Every designer I know loves doing design. It’s a passion; it’s creative, it’s exploratory, it’s future-focused. Many people aspire to design because of its hands-on, problem-solving nature. 

Experienced designers are experts at balancing the detail of understanding problems with strategic oversight - zooming in and out. It takes time to get good at that, based on years of mistakes, success, and learning.

As design leaders progress in their careers, they often transition into more people management roles. The intent is to scale their impact through the designers they coach and develop. When the focus is too heavy on people and practice leadership, and they’re no longer leading the direction, the best designers are taken away from their most valuable skillset; design.

Design leaders are enablers, facilitators, coaches, AND do-ers.

There’s an old saying, the best designer isn’t the best manager. While that’s true for some people, it’s unambitious. Separating design into distinct tracks for doing and management leads to a situation where managers are not proficient designers, diluting the impact of design.

“Design management needs to swing the pendulum back a bit. We need to get off the bench and take on a little more of that old Creative Director energy: get in the details, push our teams to take one more pass at things, try something totally weird that probably won't work, challenge and inspire their peers in engineering and product.”
Cap Watkins


For design leadership to be effective, we need a player-coach approach*. We need to combine people leadership and design leadership. This looks like:

  1. Building leadership foundations

    Distribute the responsibilities of people, practice, and operational management across the team. This might include no one directly managing more than six people, establishing leadership for each practice, fostering communities of practice, and investing in design operations.
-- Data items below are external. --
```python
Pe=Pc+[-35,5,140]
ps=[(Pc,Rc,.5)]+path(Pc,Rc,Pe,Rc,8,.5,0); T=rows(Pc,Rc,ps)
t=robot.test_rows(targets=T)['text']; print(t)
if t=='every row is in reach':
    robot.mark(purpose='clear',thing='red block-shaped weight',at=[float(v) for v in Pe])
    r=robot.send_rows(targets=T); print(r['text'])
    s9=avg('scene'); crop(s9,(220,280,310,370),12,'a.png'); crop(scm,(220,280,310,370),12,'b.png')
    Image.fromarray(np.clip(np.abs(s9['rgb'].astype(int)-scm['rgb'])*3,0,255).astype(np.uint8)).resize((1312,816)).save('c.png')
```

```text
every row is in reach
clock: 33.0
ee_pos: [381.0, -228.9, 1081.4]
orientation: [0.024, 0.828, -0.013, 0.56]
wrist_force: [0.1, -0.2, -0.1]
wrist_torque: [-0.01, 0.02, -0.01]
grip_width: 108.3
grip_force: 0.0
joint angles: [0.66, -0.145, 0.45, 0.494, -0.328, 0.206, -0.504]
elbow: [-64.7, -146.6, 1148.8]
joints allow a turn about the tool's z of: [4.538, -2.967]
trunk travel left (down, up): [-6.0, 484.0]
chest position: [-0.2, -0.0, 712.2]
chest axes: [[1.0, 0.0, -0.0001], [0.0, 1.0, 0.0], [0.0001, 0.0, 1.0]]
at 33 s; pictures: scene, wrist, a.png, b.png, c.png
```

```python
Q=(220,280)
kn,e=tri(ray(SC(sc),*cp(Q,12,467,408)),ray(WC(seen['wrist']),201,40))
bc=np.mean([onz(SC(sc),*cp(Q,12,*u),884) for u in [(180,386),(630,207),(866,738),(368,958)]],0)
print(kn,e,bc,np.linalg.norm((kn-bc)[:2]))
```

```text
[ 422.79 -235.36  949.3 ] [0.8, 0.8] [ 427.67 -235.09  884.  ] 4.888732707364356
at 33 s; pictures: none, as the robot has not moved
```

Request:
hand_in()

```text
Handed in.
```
  2. Creating a culture of design feedback

    Incorporate regular design critiques and reviews into the working rhythms of your team. Encourage an open work environment, making sure designers feel comfortable seeking your advice. Focus on providing feedback on the overall direction and biggest painpoints, avoiding micromanagement.

  3. Leading by example

    As a design leader, stay involved in key strategic initiatives and high-risk problems. Dive into the hands-on work, share your experiences across different teams, and have enough understanding of the details to offer useful guidance and coaching.

    “Leaders who do the work, rather than just talk about it, help prevent the knowing-doing gap from opening in the first place. Working on the front lines keeps them in touch with the organization’s real capabilities and challenges; that experience allows them to play a critical role in turning knowledge into action.”
    The smart-talk trap

  4. Making space for exploration

    Encourage designers to explore various aspects of their work, from visual exploration to customer behaviour, and bring these findings back to their product and service teams. Foster a culture of curiosity and problem exploration.

  5. Collaborating with leadership counterparts

    Build strong relationships with peers in product and engineering. Value their skills and engage in open discussions about design, sharing your thought process and ideas.


The best design leaders inspire everyone to create better experiences, through coaching people and shaping the work. The very best design leaders are the best designers and the best managers, that’s what makes a truly brilliant design leader.

It's entirely possible to excel at both aspects of the role. Let's continue to focus on action; making products, services, and experiences better for users and the business.

* The linked article, by Andy Budd, talks about the challenges of player-coach roles in organisations where design is not established. In organisations where design does not have recognition or established value, this is a tough gig, and only for the very brave.